Pendapat ini juga masyhur dari mazhab Hanabilah. Mereka berdalil dengan
beberapa hadits di antaranya hadits yang diriwayatkan Ashabus Sunan
Al-Arba’ah (penulis kitab Sunan yang empat) dari Ibnu ‘Umar radhiyallahu
‘anhuma, “Bahwasanya Nabi Shallallahu ‘alaihi wa sallam bersabda:
لاَ صَلاَةَ بَعْدَ الْفَجْرِ إِلاَّ سَجْدَتَيْنِ
“Tidak ada shalat setelah fajar kecuali dua sujud (shalat dua rakaat).”
Hadits
ini menunjukkan haramnya mengerjakan shalat sunnah setelah terbitnya
fajar kecuali dua rakaat qabliyah fajar. Karena yang dimaukan dari
penafian (peniadaan dalam hadits di atas dengan lafadz: “Tidak ada shalat….”-pent.)

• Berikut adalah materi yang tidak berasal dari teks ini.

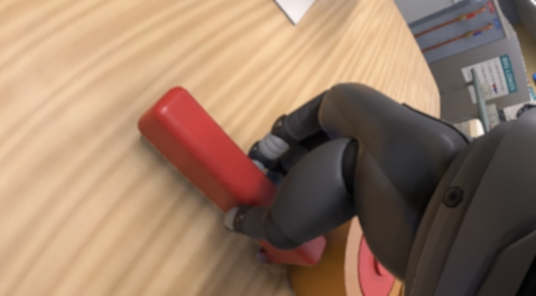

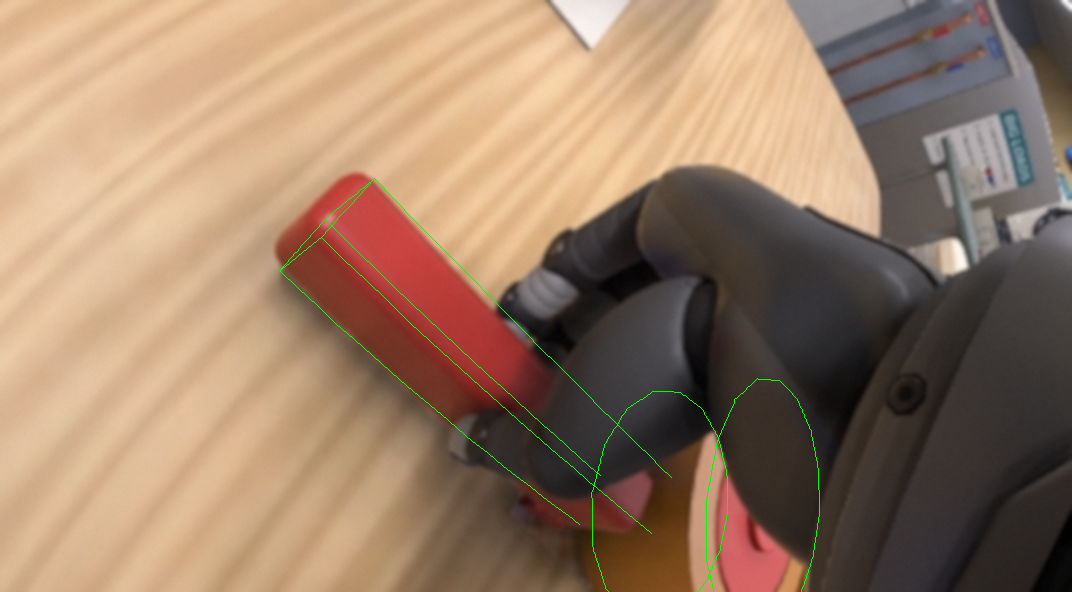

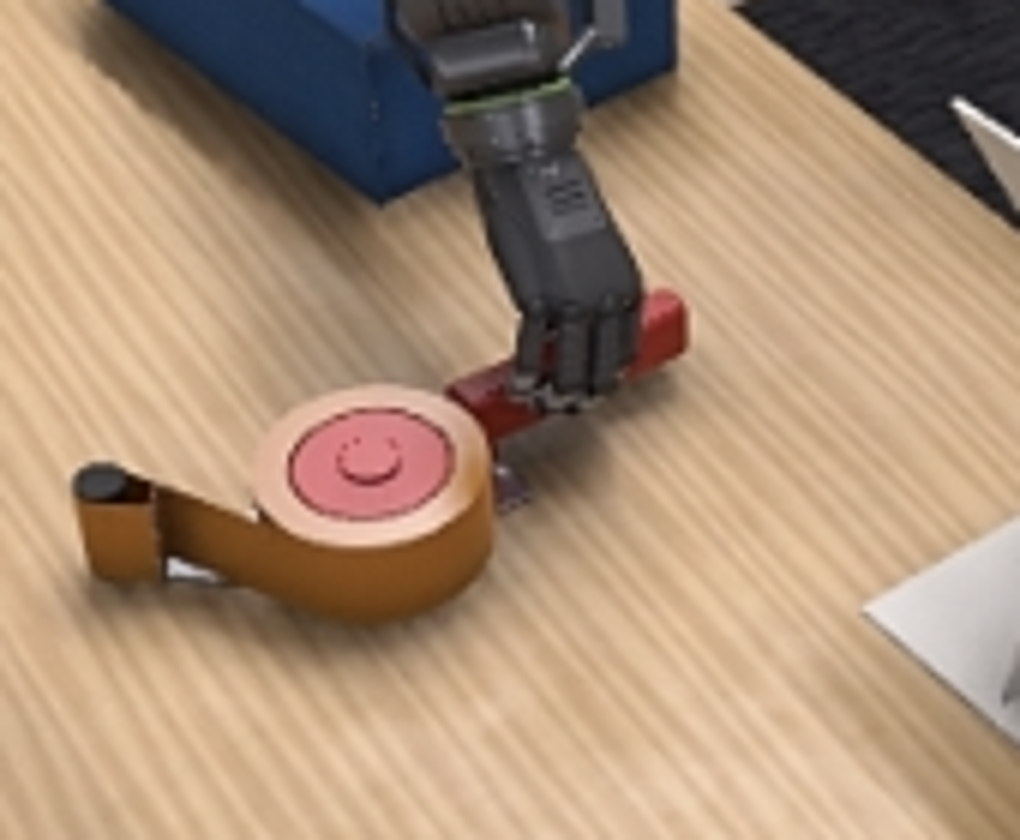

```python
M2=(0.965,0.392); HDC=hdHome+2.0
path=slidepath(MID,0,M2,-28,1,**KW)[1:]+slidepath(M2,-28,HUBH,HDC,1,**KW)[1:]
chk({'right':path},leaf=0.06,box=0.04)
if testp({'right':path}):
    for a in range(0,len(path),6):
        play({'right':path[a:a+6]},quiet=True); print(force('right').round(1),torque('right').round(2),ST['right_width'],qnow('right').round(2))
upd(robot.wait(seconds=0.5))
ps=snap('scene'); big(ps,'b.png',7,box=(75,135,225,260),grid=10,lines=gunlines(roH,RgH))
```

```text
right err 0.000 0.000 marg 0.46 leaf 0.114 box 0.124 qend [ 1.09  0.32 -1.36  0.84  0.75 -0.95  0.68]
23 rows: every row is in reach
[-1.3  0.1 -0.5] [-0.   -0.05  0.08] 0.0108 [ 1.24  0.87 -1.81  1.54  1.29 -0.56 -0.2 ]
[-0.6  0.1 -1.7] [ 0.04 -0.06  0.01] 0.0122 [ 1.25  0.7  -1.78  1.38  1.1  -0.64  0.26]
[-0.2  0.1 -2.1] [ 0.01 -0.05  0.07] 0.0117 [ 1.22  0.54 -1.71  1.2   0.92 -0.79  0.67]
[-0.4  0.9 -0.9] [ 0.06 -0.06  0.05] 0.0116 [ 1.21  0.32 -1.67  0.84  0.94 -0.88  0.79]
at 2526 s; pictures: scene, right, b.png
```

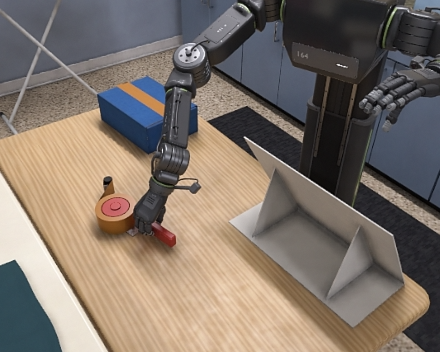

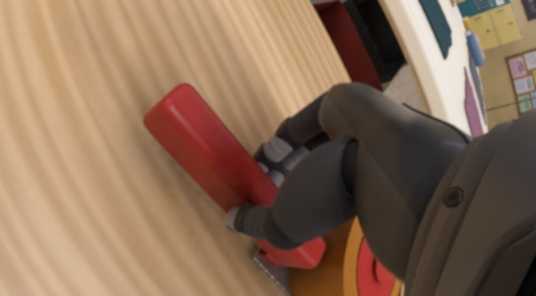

adalah pelarangan. Mayoritas ulama berpendapat larangan dimulai dari
selesai pelaksanaan shalat fajar (yakni tidak ada shalat sunnah yang
dikerjakan setelah mengerjakan shalat fajar/subuh, pent.) bukan dimulai
dari terbitnya fajar. Mereka berdalil dengan beberapa hadits di
antaranya hadits yang diriwayatkan Al-Bukhari dari Abu Sa’id
radhiyallahu ‘anhu:
لاَ صَلاَةَ بَعْدَ صَلاَةِ الْفَجْرِ حَتَّى تَطْلُعَ الشَّمْسُ
“Tidak ada shalat setelah shalat fajar sampai matahari terbit.”
Juga
hadits yang diriwayatkan Al-Bukhari dari ‘Umar ibnul Khaththab
radhiyallahu ‘anhu, bahwasanya Nabi Shallallahu ‘alaihi wa sallam
bersabda:
لاَ صَلاَةَ بَعْدَ صَلاَةِ الصُّبْحِ حَتَّى تَطْلُعَ الشَّمْسُ
“Tidak ada shalat setelah shalat fajar sampai matahari terbit.”
Juga hadits-hadits selainnya yang banyak lagi shahih.
Adapun
hadits yang dijadikan dalil oleh kelompok pertama, ada maqal (masih
diperbincangkan). Tidak bisa dihadapkan dengan semisal hadits-hadits
ini.” (Taisirul ‘Allam, 1/129)
Wallahu ta’ala a’lam bish-shawab.
1 Ummu Salamah radhiyallahu ‘anha berkata:
صَلَّى
النَّبِيُّ صلى الله عليه وسلم بَعْدَ الْعَصْرِ رَكْعَتَيْنِ وَقَالَ:
شَغَلَنِي نَاسٌ مِنْ عَبْدِ الْقَيْسِ عَنْ رَكْعَتَيْنِ بَعْدَ الظُّهْرِ
“Nabi
Shallallahu ‘alaihi wa sallam shalat dua rakaat setelah ashar dan
mengatakan, ‘Orang-orang dari Abdul Qais menyibukkan aku dari
mengerjakan shalat sunnah dua raka’at setelah zuhur’.” (HR.
Al-Bukhari secara mu’allaq dalam Shahih-nya, kitab Mawaqitush Shalah,
bab Ma Yushalla ba’dal ‘Ashri minal Fawait wa Nahwiha)
2 Pendapat inilah yang rajih menurut penulis. Wallahu ta’ala a’lam bish-shawab.